Friday, January 21, 2022

Northeast Health District, Area Hospitals Report Some Easing Of COVID-19 Cases; Oconee County Schools Cases Increase

***Confirmed COVID-19 Deaths In Oconee, Clarke***

The 10-county Northeast Health District added 6,422 new cases of COVID-19 in the last seven days, and 17 confirmed deaths from the disease.

One of the confirmed deaths was in Oconee County, and three were in Clarke County.

The average number of added cases per day in the last seven days was 917.4 compared with 1,074.6 in the nine days ending on Jan. 14.

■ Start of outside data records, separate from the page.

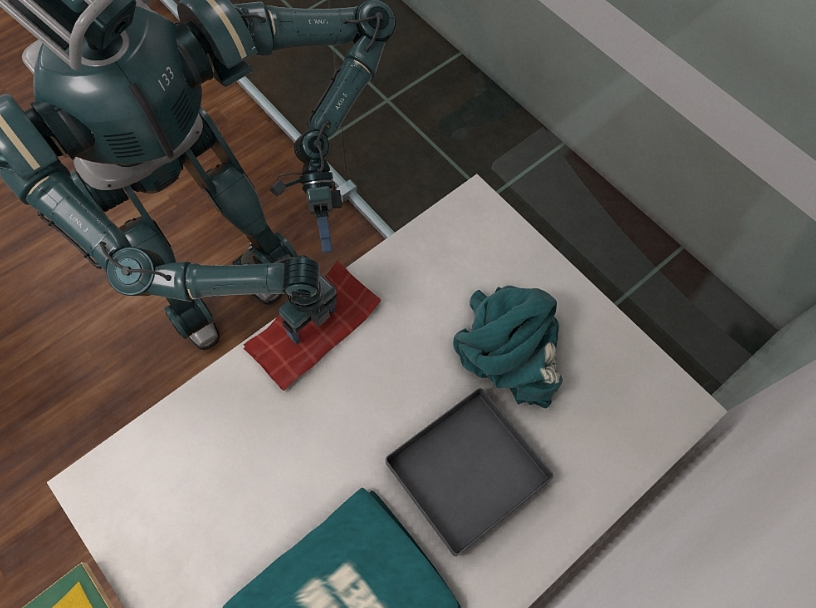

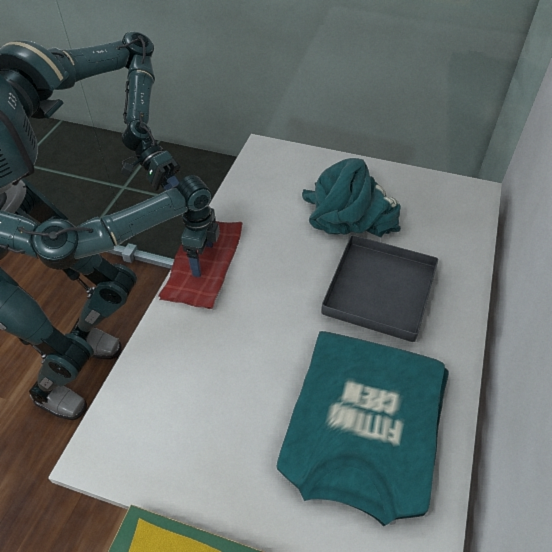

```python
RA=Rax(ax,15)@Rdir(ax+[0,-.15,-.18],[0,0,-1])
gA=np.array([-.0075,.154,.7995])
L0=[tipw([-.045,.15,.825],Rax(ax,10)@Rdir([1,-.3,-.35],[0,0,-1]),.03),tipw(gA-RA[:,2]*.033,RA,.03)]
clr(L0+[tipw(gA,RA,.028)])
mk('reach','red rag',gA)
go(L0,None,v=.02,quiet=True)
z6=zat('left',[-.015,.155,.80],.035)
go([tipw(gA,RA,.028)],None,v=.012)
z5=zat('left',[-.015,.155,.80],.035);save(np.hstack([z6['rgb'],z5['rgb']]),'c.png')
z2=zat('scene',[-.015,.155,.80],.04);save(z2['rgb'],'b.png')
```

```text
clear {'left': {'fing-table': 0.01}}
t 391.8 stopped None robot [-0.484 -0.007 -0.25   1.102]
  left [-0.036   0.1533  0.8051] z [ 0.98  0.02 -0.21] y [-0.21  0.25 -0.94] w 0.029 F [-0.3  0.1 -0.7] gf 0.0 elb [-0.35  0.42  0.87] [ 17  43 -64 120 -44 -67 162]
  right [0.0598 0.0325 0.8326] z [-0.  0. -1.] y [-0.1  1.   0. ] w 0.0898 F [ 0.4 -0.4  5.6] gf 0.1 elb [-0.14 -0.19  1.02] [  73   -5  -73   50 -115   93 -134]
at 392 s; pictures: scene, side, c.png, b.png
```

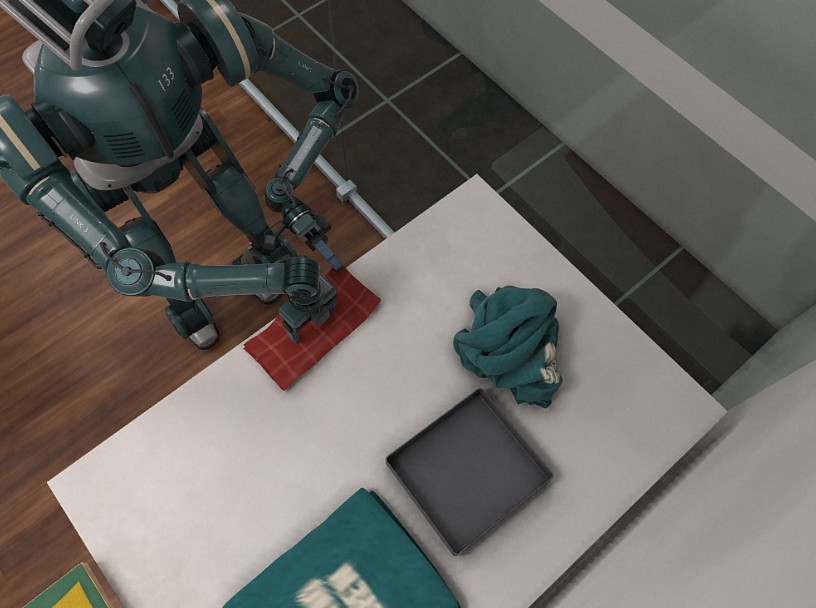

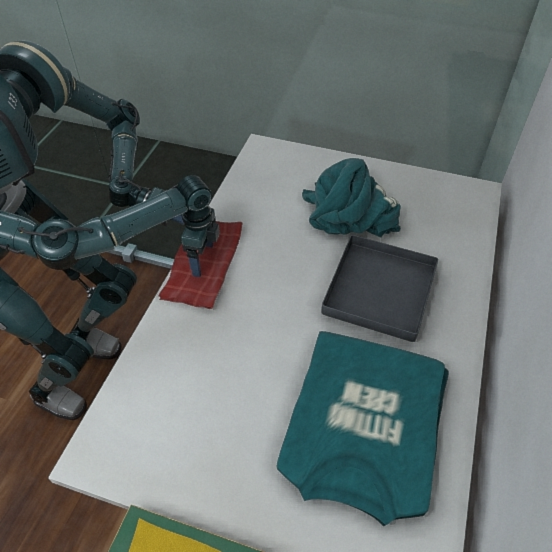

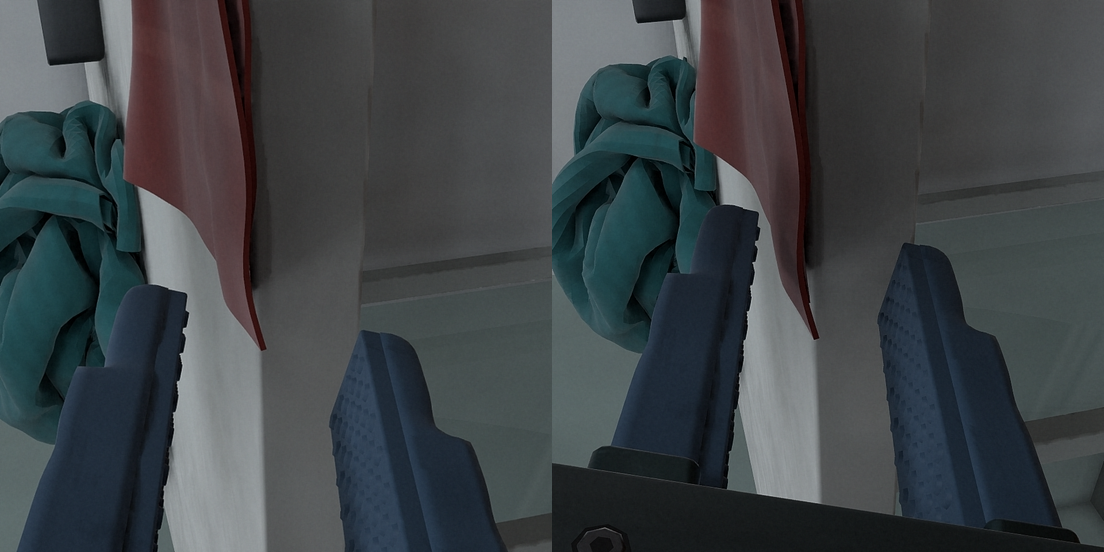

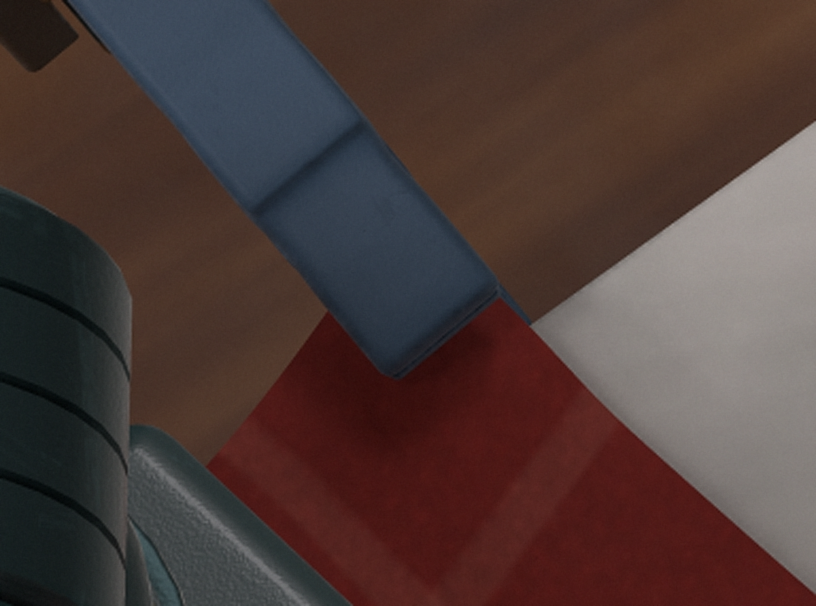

The Georgia Department of Public Health did not release its usual Daily Status Report on Jan. 6 or 7, citing unspecified problems with its Electronic Laboratory Reporting system, necessitating the nine-day average computation last week

Oconee County added 518 cases on Friday, or an average of 70.4 cases per day, compared with 74 new cases in the nine days ending on Jan. 14, or 80.4 cases per day.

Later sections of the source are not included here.